For more information:
Background: Mammograms have been called the most important tool doctors have to diagnose, evaluate and follow women who have had breast cancer. An X-ray of the breast, mammograms are able to spot cysts, tumors and other unusual growth in the breast in hopes of treating them earlier and improving a woman's chance of survival. While mammograms do not prevent breast cancer, they play an important role in detection and effective management of the disease. Studies show mmammograms lower the risk of dying from breast cancer by 35 percent in women over the age of 50. For women between the ages of 40 and 50, they may lower the risk of dying from breast cancer by 25 percent to 35 percent. The National Cancer Institute, the American Cancer Society and the American College of Radiology all recommend women get an annual mammogram when they reach 40 years of age. However, if breast cancer runs in a woman's family, especially in young women, experts recommend screenings before age 40.
Imperfect technology: Mammograms aren't 100 percent accurate. Like an X-ray, standard mammograms appear in black, grey and white in two dimensions. Sometimes, growths can be hidden by surrounding breast tissue, resulting in a false negative result. Other times, normal tissues in the breast can look unusual, causing a false positive. When this happens, women are asked to return for follow-up mammograms and may even need to have biopsy surgery, only to find out they are healthy. While this is an obvious relief, women are sent on an emotional roller coaster, causing unnecessary distress, and are left with expensive medical bills for a condition they didn't have. Researchers are constantly working on new and better ways to detect breast abnormalities, but no device has yet to replace the traditional mammogram as the standard, due in part to the financial cost of other methods and limited availability of other machines.

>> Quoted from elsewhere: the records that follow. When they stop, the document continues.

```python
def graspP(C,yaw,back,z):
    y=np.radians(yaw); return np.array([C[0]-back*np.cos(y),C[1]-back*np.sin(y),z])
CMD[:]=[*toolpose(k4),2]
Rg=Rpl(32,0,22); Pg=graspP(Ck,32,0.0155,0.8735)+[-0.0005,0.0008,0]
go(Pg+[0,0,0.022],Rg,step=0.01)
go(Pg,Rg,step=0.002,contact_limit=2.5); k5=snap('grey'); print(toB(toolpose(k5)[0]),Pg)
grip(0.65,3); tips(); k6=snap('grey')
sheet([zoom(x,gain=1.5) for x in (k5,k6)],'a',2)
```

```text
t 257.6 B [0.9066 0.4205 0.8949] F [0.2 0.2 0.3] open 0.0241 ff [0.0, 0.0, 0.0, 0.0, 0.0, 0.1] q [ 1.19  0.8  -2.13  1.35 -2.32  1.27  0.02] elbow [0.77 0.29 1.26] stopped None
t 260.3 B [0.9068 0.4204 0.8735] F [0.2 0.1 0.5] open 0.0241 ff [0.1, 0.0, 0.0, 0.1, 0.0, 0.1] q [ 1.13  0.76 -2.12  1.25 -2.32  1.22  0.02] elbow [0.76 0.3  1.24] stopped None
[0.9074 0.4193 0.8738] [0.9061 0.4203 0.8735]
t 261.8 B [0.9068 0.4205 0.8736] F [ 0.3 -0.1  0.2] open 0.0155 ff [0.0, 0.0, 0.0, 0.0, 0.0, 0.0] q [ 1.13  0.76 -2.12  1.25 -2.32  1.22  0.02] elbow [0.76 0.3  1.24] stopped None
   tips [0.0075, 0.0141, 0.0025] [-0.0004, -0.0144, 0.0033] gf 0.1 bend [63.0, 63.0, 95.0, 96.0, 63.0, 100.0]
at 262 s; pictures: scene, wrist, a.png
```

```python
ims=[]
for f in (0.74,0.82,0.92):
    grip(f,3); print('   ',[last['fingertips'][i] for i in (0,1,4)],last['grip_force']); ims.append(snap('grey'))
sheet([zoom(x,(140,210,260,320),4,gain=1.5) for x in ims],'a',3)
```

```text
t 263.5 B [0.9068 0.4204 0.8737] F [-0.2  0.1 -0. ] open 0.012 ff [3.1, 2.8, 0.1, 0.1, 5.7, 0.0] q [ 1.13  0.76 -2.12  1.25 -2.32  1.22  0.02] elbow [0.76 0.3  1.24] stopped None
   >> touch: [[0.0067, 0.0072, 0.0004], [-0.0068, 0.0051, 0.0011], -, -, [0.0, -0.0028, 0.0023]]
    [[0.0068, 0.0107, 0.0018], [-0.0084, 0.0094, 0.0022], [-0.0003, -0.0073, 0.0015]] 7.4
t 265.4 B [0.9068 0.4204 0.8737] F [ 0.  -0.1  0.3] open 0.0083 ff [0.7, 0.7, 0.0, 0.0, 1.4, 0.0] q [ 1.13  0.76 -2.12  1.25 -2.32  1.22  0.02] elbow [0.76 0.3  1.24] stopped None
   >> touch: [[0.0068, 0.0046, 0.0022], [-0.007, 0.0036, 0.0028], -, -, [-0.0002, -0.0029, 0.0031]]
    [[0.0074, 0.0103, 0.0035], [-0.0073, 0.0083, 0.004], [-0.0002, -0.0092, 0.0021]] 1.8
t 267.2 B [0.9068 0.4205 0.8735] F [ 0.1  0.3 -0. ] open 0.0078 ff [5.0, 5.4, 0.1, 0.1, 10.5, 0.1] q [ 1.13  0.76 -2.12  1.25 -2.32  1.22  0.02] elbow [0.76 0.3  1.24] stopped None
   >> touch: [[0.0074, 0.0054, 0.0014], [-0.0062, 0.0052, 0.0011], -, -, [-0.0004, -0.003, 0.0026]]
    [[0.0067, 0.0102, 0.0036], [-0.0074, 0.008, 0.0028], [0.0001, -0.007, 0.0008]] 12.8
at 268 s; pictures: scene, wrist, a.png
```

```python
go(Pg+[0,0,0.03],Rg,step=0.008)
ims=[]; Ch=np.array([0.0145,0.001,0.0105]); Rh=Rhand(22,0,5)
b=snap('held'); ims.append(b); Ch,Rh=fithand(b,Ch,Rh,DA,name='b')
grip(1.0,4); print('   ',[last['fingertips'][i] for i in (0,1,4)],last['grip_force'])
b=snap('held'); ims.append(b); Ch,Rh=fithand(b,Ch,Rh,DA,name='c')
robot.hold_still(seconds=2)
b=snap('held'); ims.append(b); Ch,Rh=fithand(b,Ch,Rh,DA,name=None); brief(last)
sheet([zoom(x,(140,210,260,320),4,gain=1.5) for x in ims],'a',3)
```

The next generation: Stereoscopic digital mammography is the latest breast cancer detection method to be tested. Consisting of two digital X-ray images of the breast taken from two different points of view, separated by about eight degrees, stereo mammograms give doctors a three dimensional view of a woman's breast. When the two images are fused together and viewed on a stereo display with special glasses, doctors can see behind, inside and around tissue to get a more accurate look at the breast.
A clinical trial underway at Emory University in Atlanta is showing promising results in reducing false positive and false negative results with stereo mammograms. Also, researchers have found stereo mammograms detect more lesions and reduce the number of women called back for additional tests. False positive findings were reduced by 49 percent, compared with standard mammography, while false negative results and missed lesions were reduced by 40 percent.